Di antara individu Ranis, seorang ibu dan anak perempuan diidentifikasi. Wanita Zlaty kun, sekitar 145 mil (230 km) jauhnya, ternyata memiliki hubungan jauh dengan dua orang Ranis.
Genom mengungkapkan penampilan fisik mereka.
"Orang-orang Eropa awal ini hanya berjumlah beberapa ratus dan memiliki kulit gelap, rambut gelap, dan mata cokelat, yang mencerminkan kedatangan mereka dari Afrika," kata salah satu peneliti, ahli zooarkeologi Geoff Smith dari Universitas Reading di Inggris.
Para pionir Homo sapiens awal di Eropa ini menghadapi kondisi Zaman Es yang keras. Data genom dari individu Ranis dan Zlaty kun menunjukkan bahwa mereka tidak memiliki keturunan yang hidup saat ini, yang menunjukkan populasi mereka punah - cabang pohon keluarga manusia yang hilang.
Sisa-sisa Zlaty kun menggambarkan lanskap yang berbahaya.
"Tanda-tanda pada tengkorak menunjukkan adanya predator, mungkin hyena, yang menyerangnya atau menggerogotinya pada tengkoraknya setelah kematiannya," kata ahli genetika evolusi Arev Sümer dari Max-Planck-Institute for Evolutionary Anthropology di Jerman, salah satu pemimpin penelitian.
Nasib Neanderthal telah lama diperdebatkan.

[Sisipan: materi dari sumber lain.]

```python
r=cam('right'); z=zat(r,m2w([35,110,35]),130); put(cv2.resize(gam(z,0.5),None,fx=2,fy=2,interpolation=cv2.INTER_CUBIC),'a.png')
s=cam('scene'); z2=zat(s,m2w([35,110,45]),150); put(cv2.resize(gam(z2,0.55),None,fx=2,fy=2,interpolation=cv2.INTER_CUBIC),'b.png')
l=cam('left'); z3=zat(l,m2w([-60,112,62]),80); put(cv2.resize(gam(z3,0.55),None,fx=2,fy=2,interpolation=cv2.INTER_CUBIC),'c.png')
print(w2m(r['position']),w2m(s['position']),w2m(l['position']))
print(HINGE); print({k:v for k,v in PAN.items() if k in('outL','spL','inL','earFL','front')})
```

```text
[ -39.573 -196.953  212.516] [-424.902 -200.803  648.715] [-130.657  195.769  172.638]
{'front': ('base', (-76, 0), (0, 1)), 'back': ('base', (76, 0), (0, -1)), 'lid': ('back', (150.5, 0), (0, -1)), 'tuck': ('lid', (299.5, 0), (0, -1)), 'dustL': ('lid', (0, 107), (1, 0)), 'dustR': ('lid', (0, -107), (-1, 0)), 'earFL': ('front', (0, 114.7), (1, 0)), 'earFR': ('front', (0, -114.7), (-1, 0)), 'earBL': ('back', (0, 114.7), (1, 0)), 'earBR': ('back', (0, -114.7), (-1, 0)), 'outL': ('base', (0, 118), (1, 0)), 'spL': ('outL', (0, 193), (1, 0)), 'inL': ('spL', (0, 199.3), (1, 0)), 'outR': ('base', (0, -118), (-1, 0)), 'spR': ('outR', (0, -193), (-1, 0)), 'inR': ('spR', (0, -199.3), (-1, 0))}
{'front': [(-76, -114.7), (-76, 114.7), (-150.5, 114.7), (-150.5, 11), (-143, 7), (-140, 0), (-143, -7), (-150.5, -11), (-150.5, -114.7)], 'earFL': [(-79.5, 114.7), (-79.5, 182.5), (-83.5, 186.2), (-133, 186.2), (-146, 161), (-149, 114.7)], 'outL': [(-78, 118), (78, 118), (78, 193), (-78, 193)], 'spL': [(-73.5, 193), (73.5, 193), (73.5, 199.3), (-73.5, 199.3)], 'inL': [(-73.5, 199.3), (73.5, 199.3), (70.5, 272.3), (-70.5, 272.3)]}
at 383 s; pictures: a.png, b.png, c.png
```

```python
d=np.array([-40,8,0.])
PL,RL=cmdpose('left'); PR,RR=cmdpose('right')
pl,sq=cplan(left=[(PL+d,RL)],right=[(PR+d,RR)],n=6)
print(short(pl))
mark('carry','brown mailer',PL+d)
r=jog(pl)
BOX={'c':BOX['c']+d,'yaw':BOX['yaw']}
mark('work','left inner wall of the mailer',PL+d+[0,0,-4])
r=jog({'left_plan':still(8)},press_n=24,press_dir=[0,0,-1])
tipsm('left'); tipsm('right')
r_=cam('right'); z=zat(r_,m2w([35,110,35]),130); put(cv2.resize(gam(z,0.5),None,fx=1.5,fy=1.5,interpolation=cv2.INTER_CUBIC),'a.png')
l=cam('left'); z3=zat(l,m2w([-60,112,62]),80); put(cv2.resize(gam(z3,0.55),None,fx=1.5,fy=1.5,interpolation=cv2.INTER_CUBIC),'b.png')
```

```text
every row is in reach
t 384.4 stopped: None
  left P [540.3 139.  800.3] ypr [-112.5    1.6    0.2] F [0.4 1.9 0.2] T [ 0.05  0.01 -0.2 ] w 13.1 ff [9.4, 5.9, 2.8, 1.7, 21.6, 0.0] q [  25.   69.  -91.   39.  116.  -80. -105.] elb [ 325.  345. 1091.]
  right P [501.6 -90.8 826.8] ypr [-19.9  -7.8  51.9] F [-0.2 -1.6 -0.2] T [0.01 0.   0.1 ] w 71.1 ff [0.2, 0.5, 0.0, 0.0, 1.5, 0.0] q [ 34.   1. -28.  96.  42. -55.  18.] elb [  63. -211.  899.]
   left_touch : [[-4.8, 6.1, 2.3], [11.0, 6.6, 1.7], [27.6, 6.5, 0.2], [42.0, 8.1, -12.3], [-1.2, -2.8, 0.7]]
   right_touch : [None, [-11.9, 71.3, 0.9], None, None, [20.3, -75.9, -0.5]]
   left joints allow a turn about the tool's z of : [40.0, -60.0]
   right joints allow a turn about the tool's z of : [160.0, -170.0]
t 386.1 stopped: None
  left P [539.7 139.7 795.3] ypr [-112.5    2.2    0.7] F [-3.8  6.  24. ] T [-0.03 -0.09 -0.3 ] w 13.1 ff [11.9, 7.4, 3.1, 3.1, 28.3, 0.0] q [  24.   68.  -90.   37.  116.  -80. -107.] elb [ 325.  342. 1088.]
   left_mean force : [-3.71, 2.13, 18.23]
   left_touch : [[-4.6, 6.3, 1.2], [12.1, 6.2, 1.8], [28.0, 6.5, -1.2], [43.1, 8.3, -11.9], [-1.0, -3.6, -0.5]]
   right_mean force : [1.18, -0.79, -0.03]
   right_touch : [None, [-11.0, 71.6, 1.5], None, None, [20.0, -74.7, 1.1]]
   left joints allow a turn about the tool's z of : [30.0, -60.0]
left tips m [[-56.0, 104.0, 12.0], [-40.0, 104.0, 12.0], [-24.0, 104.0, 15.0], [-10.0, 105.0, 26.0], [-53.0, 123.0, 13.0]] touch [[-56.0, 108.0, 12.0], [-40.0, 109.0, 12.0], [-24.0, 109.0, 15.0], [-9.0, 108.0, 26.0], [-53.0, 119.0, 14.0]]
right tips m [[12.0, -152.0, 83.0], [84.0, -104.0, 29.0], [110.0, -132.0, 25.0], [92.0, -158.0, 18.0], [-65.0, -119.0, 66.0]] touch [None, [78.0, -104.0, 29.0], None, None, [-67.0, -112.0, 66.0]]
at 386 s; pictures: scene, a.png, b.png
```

"Ada berbagai gagasan tentang peran manusia modern dalam kepunahan Neanderthal. Kami merasa setidaknya masuk akal bahwa populasi manusia modern yang relatif kecil mungkin telah menggabungkan sebagian besar populasi Neanderthal yang mungkin lebih kecil di wilayah tersebut pada saat itu. Karena DNA mereka bertahan dalam genom manusia saat ini, mereka - dengan cara tertentu - hidup dan sehat dan lebih sukses dari sebelumnya," kata Sümer.